The inn’s dining room is filled with the lunch crowd, but we don’t spot them anywhere among the packed tables. Larus doesn’t tend to roam much around Pyka, having received permission to stay at the inn only after some intense negotiations with Karis, so we try his room next.
“Busy in here,” comes a woman’s voice through the door. Seth and I look at each other in surprise—it’s an older woman, not Octavia. Has Larus finally found someone?
“It’s Sylvie. We need to talk.”
The door flies open, and there’s a woman there, that’s for sure. But it’s not Larus’s lover.
It’s his mother.
I can tell immediately. Her hair is silver and densely curly, and her face is heavily wrinkled, but her body moves as spryly as someone half her age.
She appraises me for a moment and then pulls me into her arms, my face slamming into her ample bosom and pressing against the hilt of a dagger she has strapped there.

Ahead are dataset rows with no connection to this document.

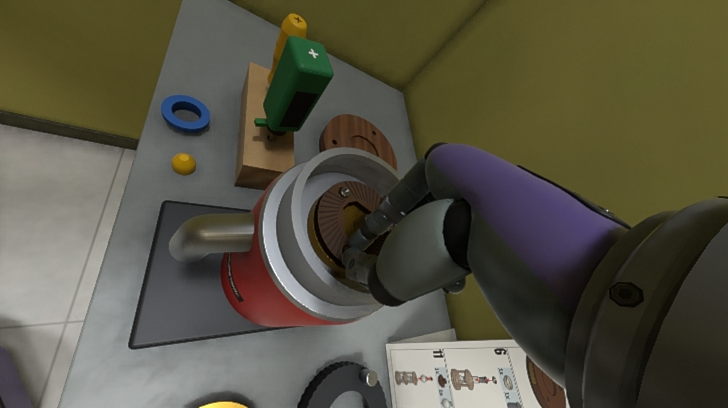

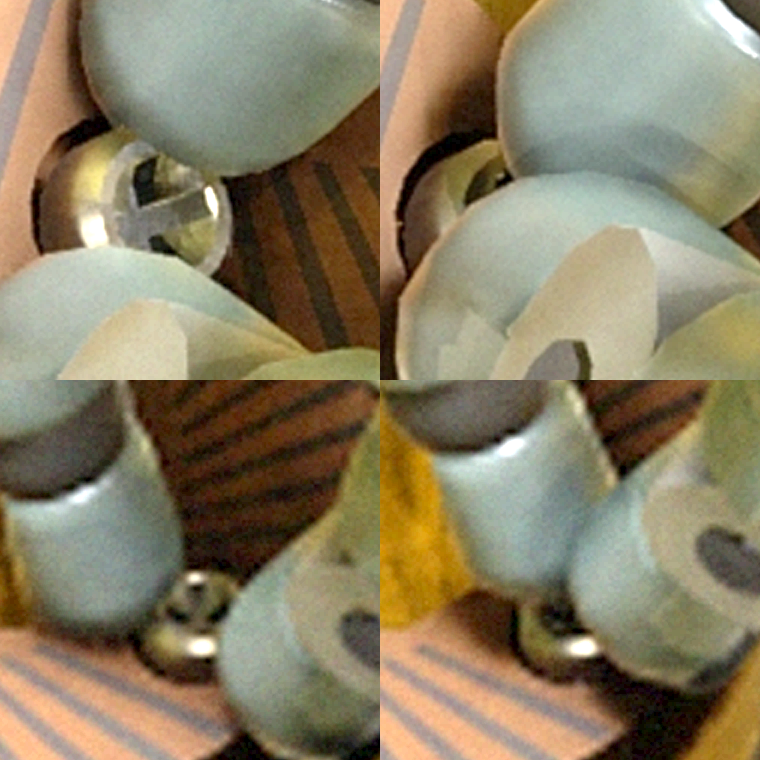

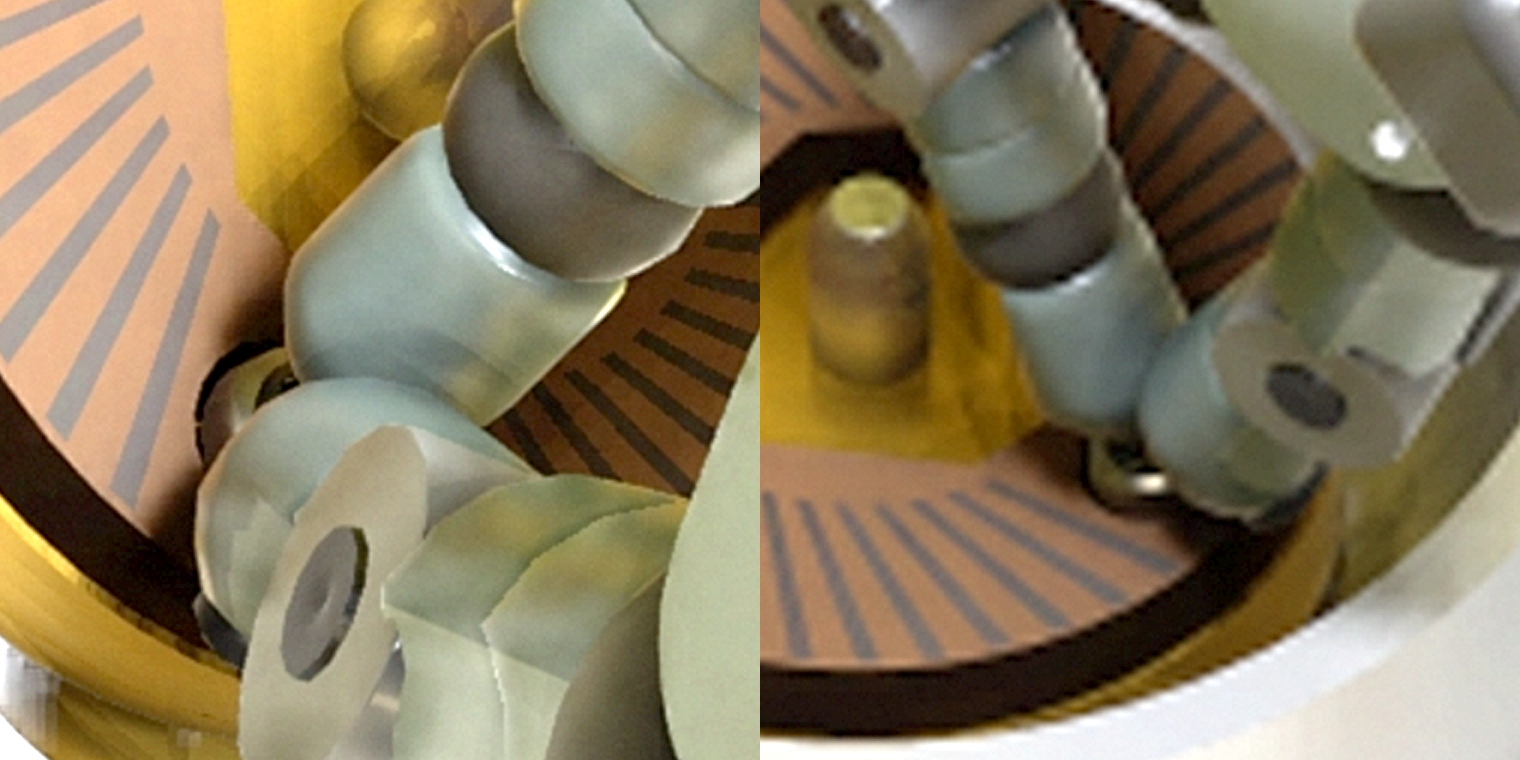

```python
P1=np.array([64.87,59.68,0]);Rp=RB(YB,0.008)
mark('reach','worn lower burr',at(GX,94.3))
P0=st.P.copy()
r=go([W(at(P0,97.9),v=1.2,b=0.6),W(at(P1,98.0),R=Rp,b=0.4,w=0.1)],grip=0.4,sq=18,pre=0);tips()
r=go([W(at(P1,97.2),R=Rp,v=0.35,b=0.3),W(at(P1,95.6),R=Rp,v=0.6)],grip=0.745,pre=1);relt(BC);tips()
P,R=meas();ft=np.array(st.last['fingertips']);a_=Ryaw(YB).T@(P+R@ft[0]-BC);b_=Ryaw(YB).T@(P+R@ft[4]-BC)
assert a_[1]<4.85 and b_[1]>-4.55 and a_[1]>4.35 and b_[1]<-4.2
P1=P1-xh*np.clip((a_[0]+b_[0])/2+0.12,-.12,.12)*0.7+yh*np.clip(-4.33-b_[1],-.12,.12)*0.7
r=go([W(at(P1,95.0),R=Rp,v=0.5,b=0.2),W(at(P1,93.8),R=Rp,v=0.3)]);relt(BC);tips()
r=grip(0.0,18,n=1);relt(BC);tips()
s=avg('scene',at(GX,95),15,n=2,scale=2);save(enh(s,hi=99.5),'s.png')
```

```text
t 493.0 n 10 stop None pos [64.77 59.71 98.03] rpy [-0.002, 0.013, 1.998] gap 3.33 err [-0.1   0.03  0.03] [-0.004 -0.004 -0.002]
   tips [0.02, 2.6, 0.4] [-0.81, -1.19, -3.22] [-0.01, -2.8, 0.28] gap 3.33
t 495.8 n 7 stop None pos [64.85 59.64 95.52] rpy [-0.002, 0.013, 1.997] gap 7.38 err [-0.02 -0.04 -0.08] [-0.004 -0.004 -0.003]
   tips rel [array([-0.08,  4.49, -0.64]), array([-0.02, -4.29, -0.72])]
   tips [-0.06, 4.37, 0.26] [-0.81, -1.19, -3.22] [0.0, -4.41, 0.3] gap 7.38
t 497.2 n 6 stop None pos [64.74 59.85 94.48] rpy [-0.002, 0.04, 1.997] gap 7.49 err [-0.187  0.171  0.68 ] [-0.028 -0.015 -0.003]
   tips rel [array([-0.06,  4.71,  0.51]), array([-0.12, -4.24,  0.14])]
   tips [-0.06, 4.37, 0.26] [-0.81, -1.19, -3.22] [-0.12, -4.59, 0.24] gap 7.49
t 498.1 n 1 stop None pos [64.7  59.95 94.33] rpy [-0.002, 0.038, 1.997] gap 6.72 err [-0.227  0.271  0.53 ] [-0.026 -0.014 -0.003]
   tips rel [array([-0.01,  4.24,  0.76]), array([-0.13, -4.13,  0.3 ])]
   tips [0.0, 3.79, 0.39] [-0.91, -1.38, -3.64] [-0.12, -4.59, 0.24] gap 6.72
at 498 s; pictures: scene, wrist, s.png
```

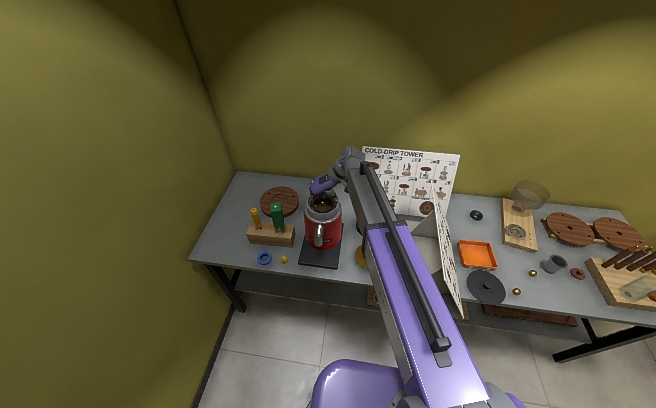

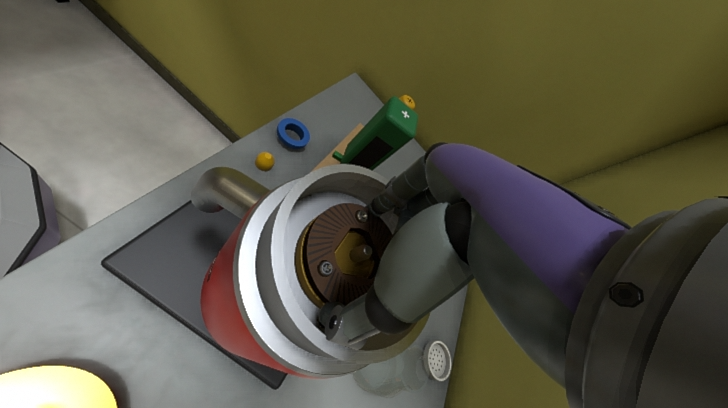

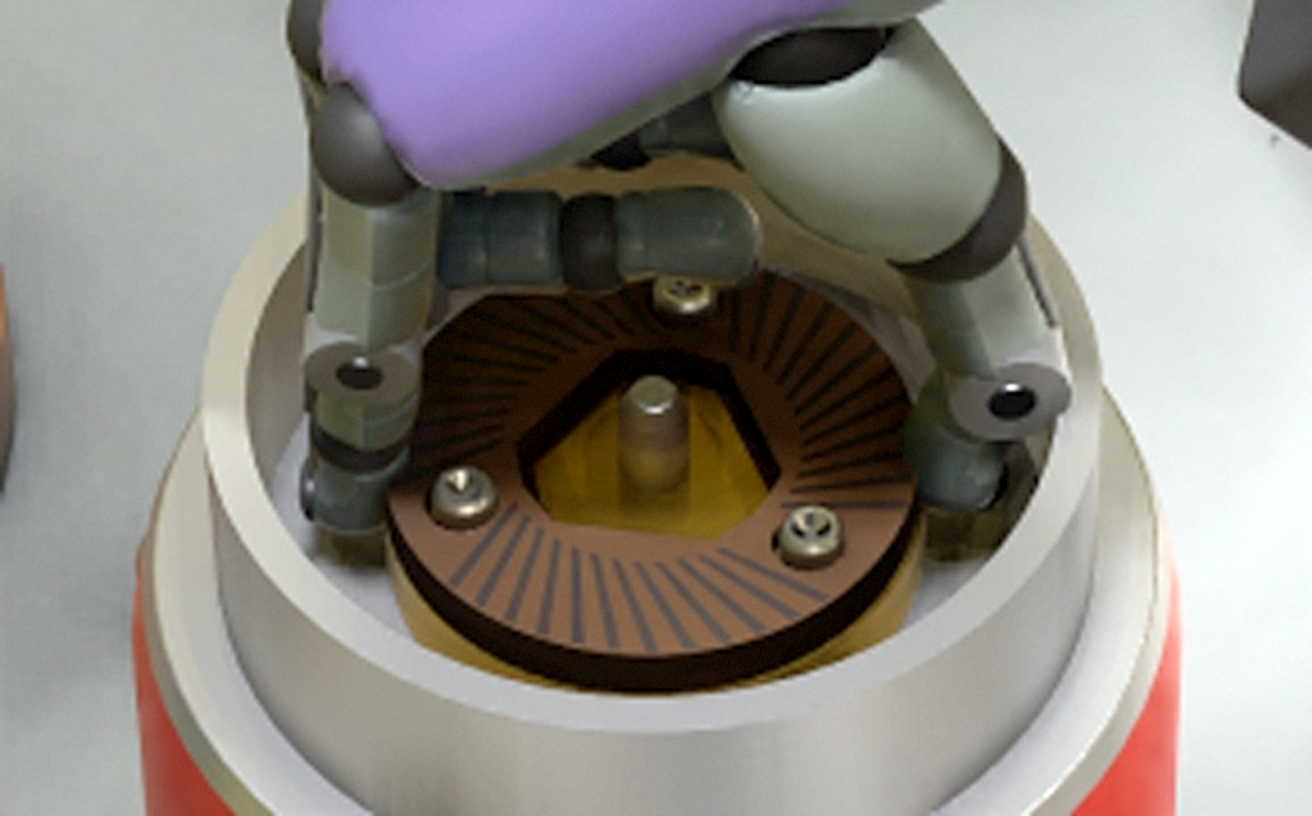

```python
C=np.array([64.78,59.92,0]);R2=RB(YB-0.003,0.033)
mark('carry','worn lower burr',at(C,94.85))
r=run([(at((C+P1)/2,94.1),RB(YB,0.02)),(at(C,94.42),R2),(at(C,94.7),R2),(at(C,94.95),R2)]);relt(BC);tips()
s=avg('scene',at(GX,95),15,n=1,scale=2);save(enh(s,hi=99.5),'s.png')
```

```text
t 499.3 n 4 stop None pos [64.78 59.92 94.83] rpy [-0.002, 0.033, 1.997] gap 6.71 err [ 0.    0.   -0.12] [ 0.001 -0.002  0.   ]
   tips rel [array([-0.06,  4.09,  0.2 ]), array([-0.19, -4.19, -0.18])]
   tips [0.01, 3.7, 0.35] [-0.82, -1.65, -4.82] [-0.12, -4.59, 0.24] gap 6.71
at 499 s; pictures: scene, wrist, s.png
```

“Oh, you did not do her justice, Larry boy. This is a woman you go to war over! Look at how beautiful.” She pinches at my cheeks as if I were still a child, checks my teeth as if I were a horse, and then finally squeezes the muscles in my arms like…
I don’t actually know anyone that typically does that, but she seems reasonably impressed by what she finds.
“And strong! You have trained her well; I can see it.” Before Larus can respond, she sees Seth.
“And this must be the brother. Septimus?”